Linux and other versions: Your familiar color picker should appear.

Next, color tri-NAG red, as follows. Select NAG 201-203.

heading: col
Set shade and color to a bright red that will show up well against the black background. Click OK. Now the green enzyme sports a red inhibitor.

You can also color any individual residue by clicking on its individual color box, regardless of whether it is part of the current selection. Try this by coloring LEU129, the C-terminal residue, yellow.

Do you see any other yellow bonds in the model? Identify these yellow structures. Center on one of them as follows:

Click the fourth icon from the right on the graphics window (it has an eye and 4 arrows on it). As instructed below the icons, click an atom -- choose one of the atoms connected by a yellow bond (in stereo, remember to click in the left image). The atoms you chose becomes the center of rotation and display. Zoom in to get a closer look -- slabbing might help.

Select: All
Color: CPK
This action returns all groups to standard or CPK colors: white for carbon, red for oxygen, blue for nitrogen, and yellow for sulfur.
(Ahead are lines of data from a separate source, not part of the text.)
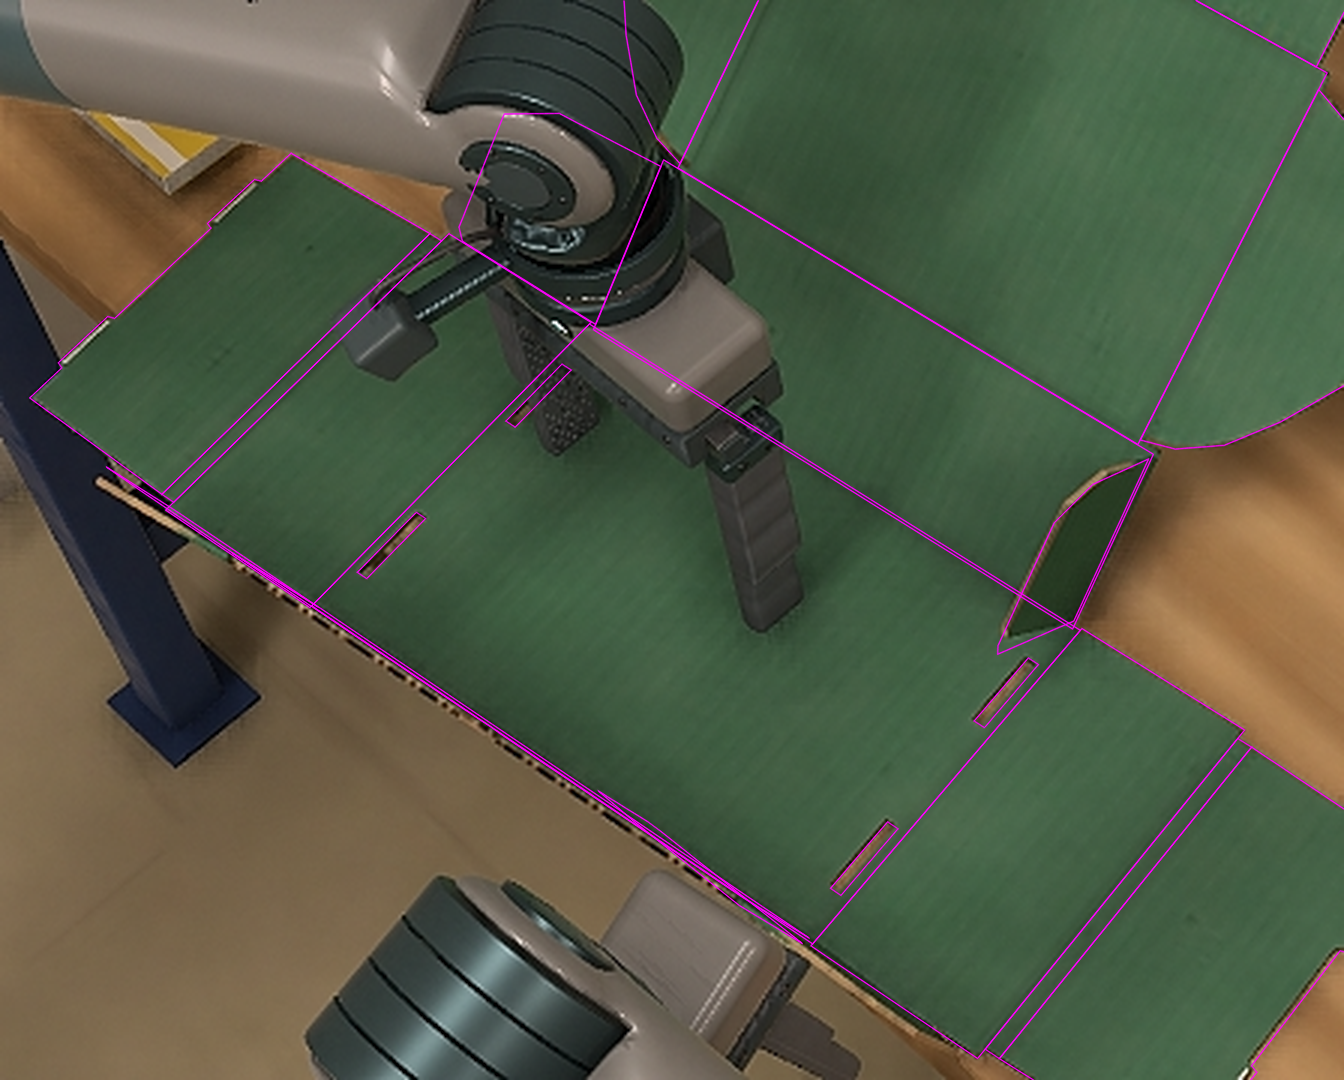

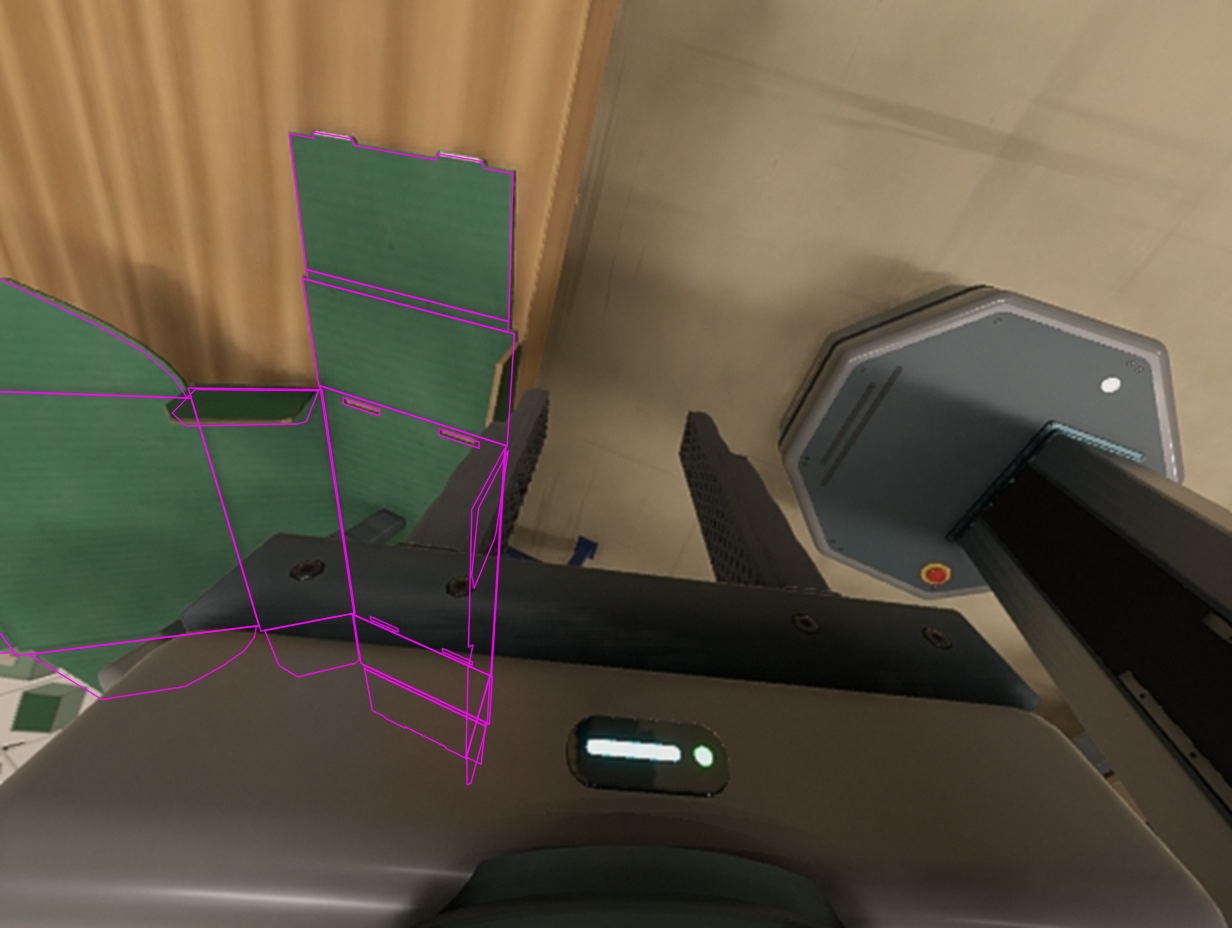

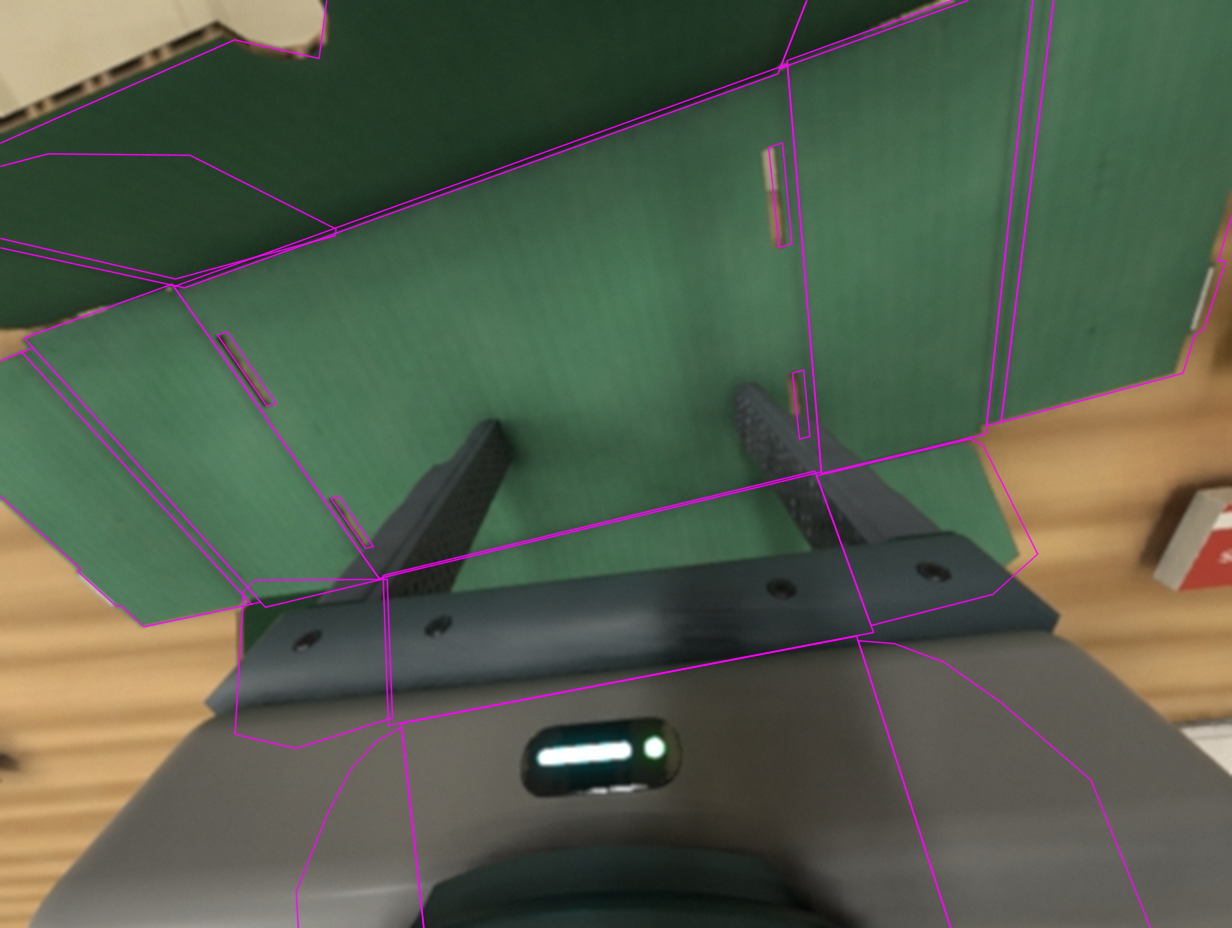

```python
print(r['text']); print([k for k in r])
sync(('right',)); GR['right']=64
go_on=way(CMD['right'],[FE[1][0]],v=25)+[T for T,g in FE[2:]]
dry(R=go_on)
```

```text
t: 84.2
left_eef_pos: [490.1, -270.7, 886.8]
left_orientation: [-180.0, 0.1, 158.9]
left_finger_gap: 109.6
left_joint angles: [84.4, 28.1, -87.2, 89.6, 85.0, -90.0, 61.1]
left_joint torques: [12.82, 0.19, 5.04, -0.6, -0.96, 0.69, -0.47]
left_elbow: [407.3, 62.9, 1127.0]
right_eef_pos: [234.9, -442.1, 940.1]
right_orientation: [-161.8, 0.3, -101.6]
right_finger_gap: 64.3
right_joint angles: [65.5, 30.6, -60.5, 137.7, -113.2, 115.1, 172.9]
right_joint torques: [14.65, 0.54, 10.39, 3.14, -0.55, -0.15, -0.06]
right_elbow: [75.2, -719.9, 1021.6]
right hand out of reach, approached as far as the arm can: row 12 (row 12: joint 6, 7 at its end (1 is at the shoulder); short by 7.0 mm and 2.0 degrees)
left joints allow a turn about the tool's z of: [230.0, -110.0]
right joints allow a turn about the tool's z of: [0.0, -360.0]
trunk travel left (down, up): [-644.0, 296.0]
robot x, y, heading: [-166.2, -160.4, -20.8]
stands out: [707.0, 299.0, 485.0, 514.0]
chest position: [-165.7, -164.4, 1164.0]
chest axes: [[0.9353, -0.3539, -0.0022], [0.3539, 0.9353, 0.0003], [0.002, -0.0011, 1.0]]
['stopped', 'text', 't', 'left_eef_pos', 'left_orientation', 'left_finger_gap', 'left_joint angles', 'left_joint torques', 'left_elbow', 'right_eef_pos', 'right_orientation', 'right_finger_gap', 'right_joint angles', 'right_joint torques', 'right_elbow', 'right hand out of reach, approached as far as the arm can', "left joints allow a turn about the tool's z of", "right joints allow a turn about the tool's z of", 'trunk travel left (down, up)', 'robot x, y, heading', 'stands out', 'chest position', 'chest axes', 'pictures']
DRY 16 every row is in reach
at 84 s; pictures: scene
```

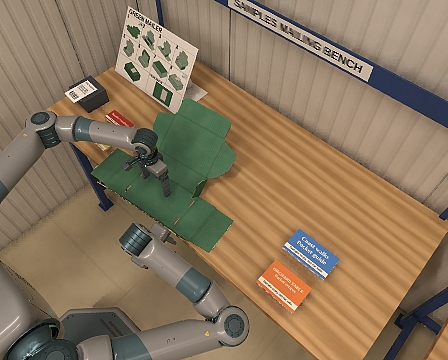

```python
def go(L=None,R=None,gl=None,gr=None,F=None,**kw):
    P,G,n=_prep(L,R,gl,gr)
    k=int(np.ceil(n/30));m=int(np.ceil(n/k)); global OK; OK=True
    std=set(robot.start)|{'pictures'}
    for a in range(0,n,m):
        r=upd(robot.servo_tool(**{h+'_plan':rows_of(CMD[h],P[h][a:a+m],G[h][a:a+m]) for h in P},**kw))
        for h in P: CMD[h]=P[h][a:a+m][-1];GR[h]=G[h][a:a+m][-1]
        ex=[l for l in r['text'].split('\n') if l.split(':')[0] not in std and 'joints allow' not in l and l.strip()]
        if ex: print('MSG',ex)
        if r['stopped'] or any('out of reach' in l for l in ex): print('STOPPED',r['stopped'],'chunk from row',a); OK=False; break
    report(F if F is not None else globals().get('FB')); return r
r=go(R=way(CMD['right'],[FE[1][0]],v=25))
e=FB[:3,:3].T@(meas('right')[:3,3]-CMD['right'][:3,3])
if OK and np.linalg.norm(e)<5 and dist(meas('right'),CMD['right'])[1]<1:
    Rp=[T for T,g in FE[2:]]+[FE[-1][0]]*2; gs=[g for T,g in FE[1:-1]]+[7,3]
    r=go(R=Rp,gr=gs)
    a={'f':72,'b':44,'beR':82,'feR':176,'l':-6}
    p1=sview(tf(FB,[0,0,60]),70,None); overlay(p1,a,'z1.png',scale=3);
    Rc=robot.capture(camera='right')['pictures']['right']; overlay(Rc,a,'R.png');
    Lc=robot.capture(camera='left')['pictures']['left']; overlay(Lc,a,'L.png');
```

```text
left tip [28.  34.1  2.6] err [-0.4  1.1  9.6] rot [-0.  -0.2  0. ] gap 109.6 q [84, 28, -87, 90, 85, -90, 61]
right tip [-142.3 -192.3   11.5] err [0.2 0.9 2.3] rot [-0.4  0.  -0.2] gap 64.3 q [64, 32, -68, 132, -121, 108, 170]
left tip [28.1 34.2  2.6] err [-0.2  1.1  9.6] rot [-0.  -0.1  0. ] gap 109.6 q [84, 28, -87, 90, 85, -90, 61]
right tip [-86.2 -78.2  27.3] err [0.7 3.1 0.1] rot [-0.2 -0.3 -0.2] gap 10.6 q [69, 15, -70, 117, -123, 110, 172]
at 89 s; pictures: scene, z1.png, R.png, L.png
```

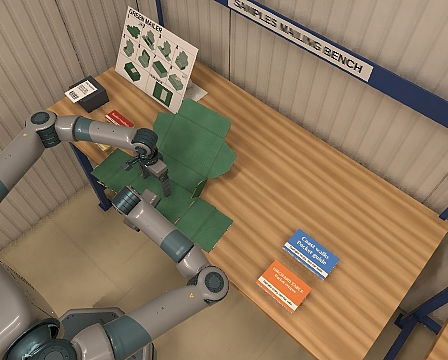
This color scheme will help you to identify the yellow bonds, which are the common disulfide cross-links between cysteine residues. Disulfides, which stabilize the three-dimensional structure of proteins, are found mostly in extracellular proteins like lysozyme. Life is rough outside the cell, and disulfides make proteins more rugged.

By the way, the way to color only selected groups CPK is to click col, and then click Cancel on the color wheel dialog.

Test your DeepView skills:

Make a model in which lysozyme is shown only as a ribbon, colored by secondary structure, and tri-NAG is shown in normal (CPK) colors with a dotted van der Waals surface. Your model should look like this (but in a different orientation):

Linux: Ribbons don't seem to be able to take up any kind of colour scheme. The closest approximation to the above picture is one with the wireframe coloured in a similar manner to the ribbons.





Take time to PLAY with the tools introduced in this section.